Driving in desert well beyond the city limits during a storm at night, cab driver Harris (Gino Anthony Pesi) half-listens to different talk radio chatter about time-leaping aliens, the male urge to conquer, and the female desire for intimacy, before taking a sip from his water flask and picking up his fare right out in the middle of nowhere. This is Penny ‘as in the coin’ (Brinna Kelly), shivering with cold and headed for another equally remote destination. On the way, the two strike up a lively, bantering conversation, creating their own warmth to accompany the vehicle’s overworking heater – and then, suddenly, Penny vanishes. Confused, but instructed by his dispatcher (voiced by Jason Stewart) to turn around and go collect his next fare, Harris resets the metre, half-listens to the same old talk radio chatter, and picks up Penny right out in the middle of nowhere…

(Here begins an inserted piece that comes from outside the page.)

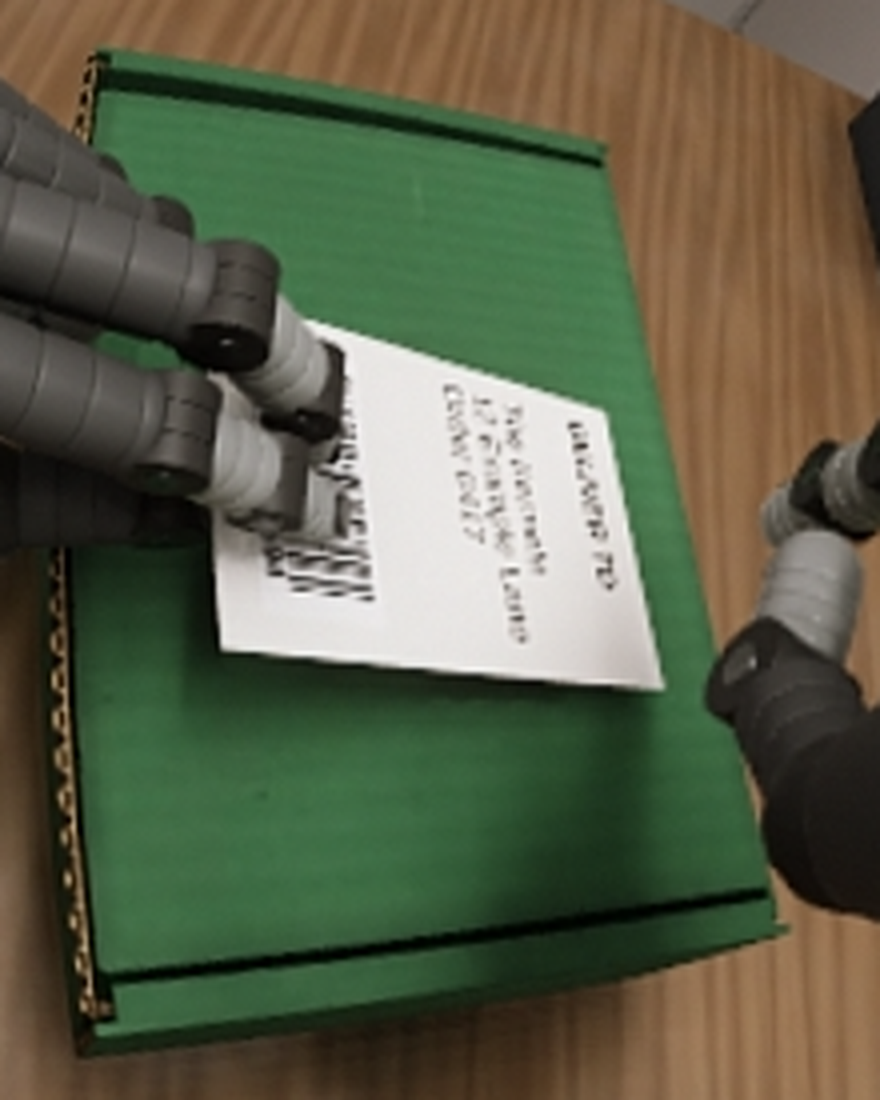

The pitch for D.C. Hamilton’s The Fare is simple – it’s Groundhog Day in a taxi – but it evolves into something different. At first these eight-minute journeys, always starting with the pick-up of Penny and always ending with her sudden disappearance, are more obviously repetitions for us than they are for Harris, who does not remember Penny from one trip to the next. Once, however, his hand has accidentally touched hers, his memories – at least of the cab journeys – rush back, and the mannered monochrome of the film’s beginning gives way to a rush of warmer – if still stylised – colour. Now Penny travels in the front seat with Harris rather than the back, as a stranger whom, trip after trip, he is getting to know – and like – rather well. As their initial smalltalk turns to deeper, more serious exchanges, Harris starts wondering whether maybe the infernal loop in which they have become trapped together isn’t so bad after all.

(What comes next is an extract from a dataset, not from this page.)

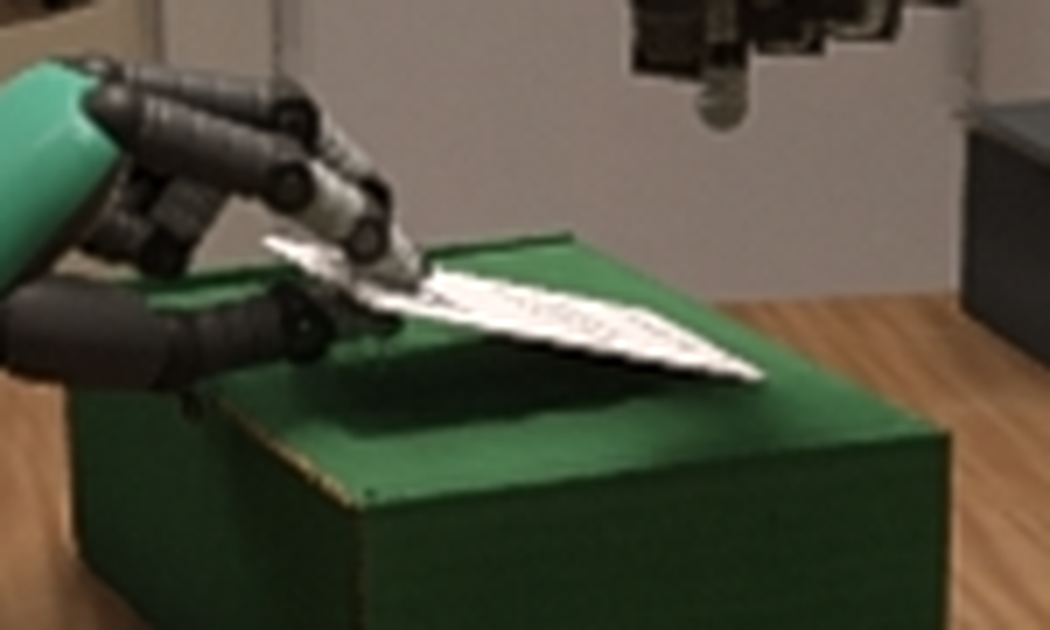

Rooted in seemingly inescapable iterations of a scenario, the ‘groundhog day’ plot imbues the most humdrum, familiar aspects of everyday life with a kind of existential panic, and so has proven irresistible to the sci-fi and horror genres, with films like Dario Piana’s The Deaths of Ian Stone (2007), Christopher Smith’s Triangle (2009), Vincenzo Natali’s Haunter (2013), Madellaine Paxson’s Blood Punch (2015), Park Hong-min’s Alone (Hon-ja, 2015), Isti Madarász’s Loop (2016), Justin Benson and Aaron Moorhead’s diptych of Resolution (2012) and The Endless (2017), Christopher Landon’s Happy Death Day and its sequel Happy Death Day 2U (2019) and the Netflix series Russian Doll (2019) all trapping their characters in dread-infused cycles. Given how often this trope has now been used, the challenge for The Fare is to try to distinguish itself from fellow-travelling films by liberating itself from this plot type’s established conventions, much as its characters are trying to break their own repetitive cycle.

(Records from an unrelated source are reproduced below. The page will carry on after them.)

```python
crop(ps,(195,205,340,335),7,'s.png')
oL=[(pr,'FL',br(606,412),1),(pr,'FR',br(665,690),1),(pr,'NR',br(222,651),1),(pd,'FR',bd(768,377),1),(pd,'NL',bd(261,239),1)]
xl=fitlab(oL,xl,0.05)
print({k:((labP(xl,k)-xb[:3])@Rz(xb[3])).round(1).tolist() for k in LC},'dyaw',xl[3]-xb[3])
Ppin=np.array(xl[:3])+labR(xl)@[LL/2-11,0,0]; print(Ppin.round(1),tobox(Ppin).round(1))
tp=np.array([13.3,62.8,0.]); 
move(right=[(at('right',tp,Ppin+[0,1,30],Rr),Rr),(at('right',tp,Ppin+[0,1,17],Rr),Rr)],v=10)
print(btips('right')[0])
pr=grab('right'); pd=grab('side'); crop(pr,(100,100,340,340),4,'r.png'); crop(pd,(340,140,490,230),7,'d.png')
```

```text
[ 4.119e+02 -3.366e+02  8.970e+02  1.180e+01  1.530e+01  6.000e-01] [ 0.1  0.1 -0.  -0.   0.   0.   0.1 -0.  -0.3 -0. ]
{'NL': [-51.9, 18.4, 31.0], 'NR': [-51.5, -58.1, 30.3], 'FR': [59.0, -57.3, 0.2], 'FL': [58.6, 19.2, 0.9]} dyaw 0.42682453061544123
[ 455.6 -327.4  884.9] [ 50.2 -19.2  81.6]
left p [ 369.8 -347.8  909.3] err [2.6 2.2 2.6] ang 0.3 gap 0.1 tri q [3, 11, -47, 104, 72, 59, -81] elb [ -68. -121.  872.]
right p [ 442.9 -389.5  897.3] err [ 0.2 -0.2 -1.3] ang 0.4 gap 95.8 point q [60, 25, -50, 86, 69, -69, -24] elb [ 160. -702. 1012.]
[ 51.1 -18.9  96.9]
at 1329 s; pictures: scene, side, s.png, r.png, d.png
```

Two things in the end make The Fare stand out from its rivals. Firstly there is its unusual status as a romance, whose star-cross’d lovers, though spending something like an eternity together, are bound always to be the driver and passenger on the briefest of journeys. The performances – in what is mostly a two-hander – are nuanced and charming, aided by a witty and resonant screenplay by Kelly herself. Secondly, it finds an ingenious way of both resolving and literalising the mystery of these lovers’ eternally transitory relationship: instead of merely borrowing from Groundhog Day as so many other films have done, it renews this kind of cyclical story type by taking it back much further to its ancient source. For what is going on here turns out, once the penny has dropped, to be a timeless myth, cleverly updated for a new filmic vehicle, and told on – rather than in – metre.